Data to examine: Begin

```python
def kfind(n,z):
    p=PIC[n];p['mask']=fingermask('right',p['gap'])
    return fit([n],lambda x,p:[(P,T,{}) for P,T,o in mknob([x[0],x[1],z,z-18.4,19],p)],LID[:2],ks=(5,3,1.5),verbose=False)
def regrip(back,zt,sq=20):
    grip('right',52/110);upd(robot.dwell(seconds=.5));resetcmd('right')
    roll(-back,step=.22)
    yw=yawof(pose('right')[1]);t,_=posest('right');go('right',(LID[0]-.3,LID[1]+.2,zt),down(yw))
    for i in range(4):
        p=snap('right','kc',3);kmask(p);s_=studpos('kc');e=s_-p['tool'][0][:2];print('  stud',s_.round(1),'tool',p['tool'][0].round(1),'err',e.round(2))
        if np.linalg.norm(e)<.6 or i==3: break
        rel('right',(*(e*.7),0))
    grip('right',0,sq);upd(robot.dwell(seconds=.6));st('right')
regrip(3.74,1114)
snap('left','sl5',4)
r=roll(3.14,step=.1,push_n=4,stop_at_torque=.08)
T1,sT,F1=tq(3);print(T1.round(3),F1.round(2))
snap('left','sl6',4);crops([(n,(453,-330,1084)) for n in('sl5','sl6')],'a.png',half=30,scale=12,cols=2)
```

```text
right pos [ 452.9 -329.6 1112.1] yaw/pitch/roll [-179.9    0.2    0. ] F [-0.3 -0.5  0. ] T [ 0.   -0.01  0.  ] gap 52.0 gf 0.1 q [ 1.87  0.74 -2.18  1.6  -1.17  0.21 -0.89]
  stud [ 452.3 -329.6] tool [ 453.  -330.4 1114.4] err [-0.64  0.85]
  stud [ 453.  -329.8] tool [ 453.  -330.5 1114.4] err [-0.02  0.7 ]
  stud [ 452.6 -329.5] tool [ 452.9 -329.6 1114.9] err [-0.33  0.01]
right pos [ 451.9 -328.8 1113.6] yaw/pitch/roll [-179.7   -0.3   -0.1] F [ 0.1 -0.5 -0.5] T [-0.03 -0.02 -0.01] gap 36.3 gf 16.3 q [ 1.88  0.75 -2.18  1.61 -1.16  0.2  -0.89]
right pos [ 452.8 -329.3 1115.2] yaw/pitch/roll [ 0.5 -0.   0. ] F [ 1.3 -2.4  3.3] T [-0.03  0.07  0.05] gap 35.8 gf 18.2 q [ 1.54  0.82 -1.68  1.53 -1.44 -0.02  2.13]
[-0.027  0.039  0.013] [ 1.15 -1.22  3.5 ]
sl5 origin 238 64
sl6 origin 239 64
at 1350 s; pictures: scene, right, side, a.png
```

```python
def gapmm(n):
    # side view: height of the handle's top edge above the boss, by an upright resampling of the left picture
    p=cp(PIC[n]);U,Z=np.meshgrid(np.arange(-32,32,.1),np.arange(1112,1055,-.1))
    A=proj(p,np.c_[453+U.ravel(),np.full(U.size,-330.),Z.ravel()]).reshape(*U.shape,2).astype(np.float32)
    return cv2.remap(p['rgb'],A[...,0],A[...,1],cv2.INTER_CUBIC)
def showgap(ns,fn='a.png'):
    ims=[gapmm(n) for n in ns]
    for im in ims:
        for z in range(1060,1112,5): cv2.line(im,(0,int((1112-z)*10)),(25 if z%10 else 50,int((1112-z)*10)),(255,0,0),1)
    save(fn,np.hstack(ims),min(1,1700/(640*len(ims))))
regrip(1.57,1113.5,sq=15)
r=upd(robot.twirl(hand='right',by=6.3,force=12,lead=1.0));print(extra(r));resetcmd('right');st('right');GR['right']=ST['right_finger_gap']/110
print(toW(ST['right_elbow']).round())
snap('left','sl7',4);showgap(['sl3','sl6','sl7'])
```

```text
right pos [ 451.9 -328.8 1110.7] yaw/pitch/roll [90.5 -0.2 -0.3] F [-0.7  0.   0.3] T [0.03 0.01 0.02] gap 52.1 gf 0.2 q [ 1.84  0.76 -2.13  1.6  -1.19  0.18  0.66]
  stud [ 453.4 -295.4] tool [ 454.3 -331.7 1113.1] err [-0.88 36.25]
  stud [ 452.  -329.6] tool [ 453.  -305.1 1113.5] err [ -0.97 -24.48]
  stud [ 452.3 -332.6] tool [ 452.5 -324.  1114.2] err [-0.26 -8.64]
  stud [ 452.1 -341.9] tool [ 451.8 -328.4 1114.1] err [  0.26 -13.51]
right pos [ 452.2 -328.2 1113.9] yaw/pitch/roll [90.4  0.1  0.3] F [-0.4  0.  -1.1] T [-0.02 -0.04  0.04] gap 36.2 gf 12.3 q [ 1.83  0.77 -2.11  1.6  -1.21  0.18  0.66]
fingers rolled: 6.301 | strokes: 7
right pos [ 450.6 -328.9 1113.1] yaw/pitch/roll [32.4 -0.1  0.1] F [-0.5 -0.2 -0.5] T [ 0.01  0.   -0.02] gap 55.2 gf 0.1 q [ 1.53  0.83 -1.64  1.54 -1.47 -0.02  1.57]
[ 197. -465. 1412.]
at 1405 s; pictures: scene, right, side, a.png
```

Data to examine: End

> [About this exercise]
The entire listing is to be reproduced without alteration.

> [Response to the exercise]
```python
def kfind(n,z):
    p=PIC[n];p['mask']=fingermask('right',p['gap'])
    return fit([n],lambda x,p:[(P,T,{}) for P,T,o in mknob([x[0],x[1],z,z-18.4,19],p)],LID[:2],ks=(5,3,1.5),verbose=False)
def regrip(back,zt,sq=20):
    grip('right',52/110);upd(robot.dwell(seconds=.5));resetcmd('right')
    roll(-back,step=.22)
    yw=yawof(pose('right')[1]);t,_=posest('right');go('right',(LID[0]-.3,LID[1]+.2,zt),down(yw))
    for i in range(4):
        p=snap('right','kc',3);kmask(p);s_=studpos('kc');e=s_-p['tool'][0][:2];print('  stud',s_.round(1),'tool',p['tool'][0].round(1),'err',e.round(2))
        if np.linalg.norm(e)<.6 or i==3: break
        rel('right',(*(e*.7),0))
    grip('right',0,sq);upd(robot.dwell(seconds=.6));st('right')
regrip(3.74,1114)
snap('left','sl5',4)
r=roll(3.14,step=.1,push_n=4,stop_at_torque=.08)
T1,sT,F1=tq(3);print(T1.round(3),F1.round(2))
snap('left','sl6',4);crops([(n,(453,-330,1084)) for n in('sl5','sl6')],'a.png',half=30,scale=12,cols=2)
```

```text
right pos [ 452.9 -329.6 1112.1] yaw/pitch/roll [-179.9    0.2    0. ] F [-0.3 -0.5  0. ] T [ 0.   -0.01  0.  ] gap 52.0 gf 0.1 q [ 1.87  0.74 -2.18  1.6  -1.17  0.21 -0.89]
  stud [ 452.3 -329.6] tool [ 453.  -330.4 1114.4] err [-0.64  0.85]
  stud [ 453.  -329.8] tool [ 453.  -330.5 1114.4] err [-0.02  0.7 ]
  stud [ 452.6 -329.5] tool [ 452.9 -329.6 1114.9] err [-0.33  0.01]
right pos [ 451.9 -328.8 1113.6] yaw/pitch/roll [-179.7   -0.3   -0.1] F [ 0.1 -0.5 -0.5] T [-0.03 -0.02 -0.01] gap 36.3 gf 16.3 q [ 1.88  0.75 -2.18  1.61 -1.16  0.2  -0.89]
right pos [ 452.8 -329.3 1115.2] yaw/pitch/roll [ 0.5 -0.   0. ] F [ 1.3 -2.4  3.3] T [-0.03  0.07  0.05] gap 35.8 gf 18.2 q [ 1.54  0.82 -1.68  1.53 -1.44 -0.02  2.13]
[-0.027  0.039  0.013] [ 1.15 -1.22  3.5 ]
sl5 origin 238 64
sl6 origin 239 64
at 1350 s; pictures: scene, right, side, a.png
```

```python
def gapmm(n):
    # side view: height of the handle's top edge above the boss, by an upright resampling of the left picture
    p=cp(PIC[n]);U,Z=np.meshgrid(np.arange(-32,32,.1),np.arange(1112,1055,-.1))
    A=proj(p,np.c_[453+U.ravel(),np.full(U.size,-330.),Z.ravel()]).reshape(*U.shape,2).astype(np.float32)
    return cv2.remap(p['rgb'],A[...,0],A[...,1],cv2.INTER_CUBIC)
def showgap(ns,fn='a.png'):
    ims=[gapmm(n) for n in ns]
    for im in ims:
        for z in range(1060,1112,5): cv2.line(im,(0,int((1112-z)*10)),(25 if z%10 else 50,int((1112-z)*10)),(255,0,0),1)
    save(fn,np.hstack(ims),min(1,1700/(640*len(ims))))
regrip(1.57,1113.5,sq=15)
r=upd(robot.twirl(hand='right',by=6.3,force=12,lead=1.0));print(extra(r));resetcmd('right');st('right');GR['right']=ST['right_finger_gap']/110
print(toW(ST['right_elbow']).round())
snap('left','sl7',4);showgap(['sl3','sl6','sl7'])
```

```text
right pos [ 451.9 -328.8 1110.7] yaw/pitch/roll [90.5 -0.2 -0.3] F [-0.7  0.   0.3] T [0.03 0.01 0.02] gap 52.1 gf 0.2 q [ 1.84  0.76 -2.13  1.6  -1.19  0.18  0.66]
  stud [ 453.4 -295.4] tool [ 454.3 -331.7 1113.1] err [-0.88 36.25]
  stud [ 452.  -329.6] tool [ 453.  -305.1 1113.5] err [ -0.97 -24.48]
  stud [ 452.3 -332.6] tool [ 452.5 -324.  1114.2] err [-0.26 -8.64]
  stud [ 452.1 -341.9] tool [ 451.8 -328.4 1114.1] err [  0.26 -13.51]
right pos [ 452.2 -328.2 1113.9] yaw/pitch/roll [90.4  0.1  0.3] F [-0.4  0.  -1.1] T [-0.02 -0.04  0.04] gap 36.2 gf 12.3 q [ 1.83  0.77 -2.11  1.6  -1.21  0.18  0.66]
fingers rolled: 6.301 | strokes: 7
right pos [ 450.6 -328.9 1113.1] yaw/pitch/roll [32.4 -0.1  0.1] F [-0.5 -0.2 -0.5] T [ 0.01  0.   -0.02] gap 55.2 gf 0.1 q [ 1.53  0.83 -1.64  1.54 -1.47 -0.02  1.57]
[ 197. -465. 1412.]
at 1405 s; pictures: scene, right, side, a.png
```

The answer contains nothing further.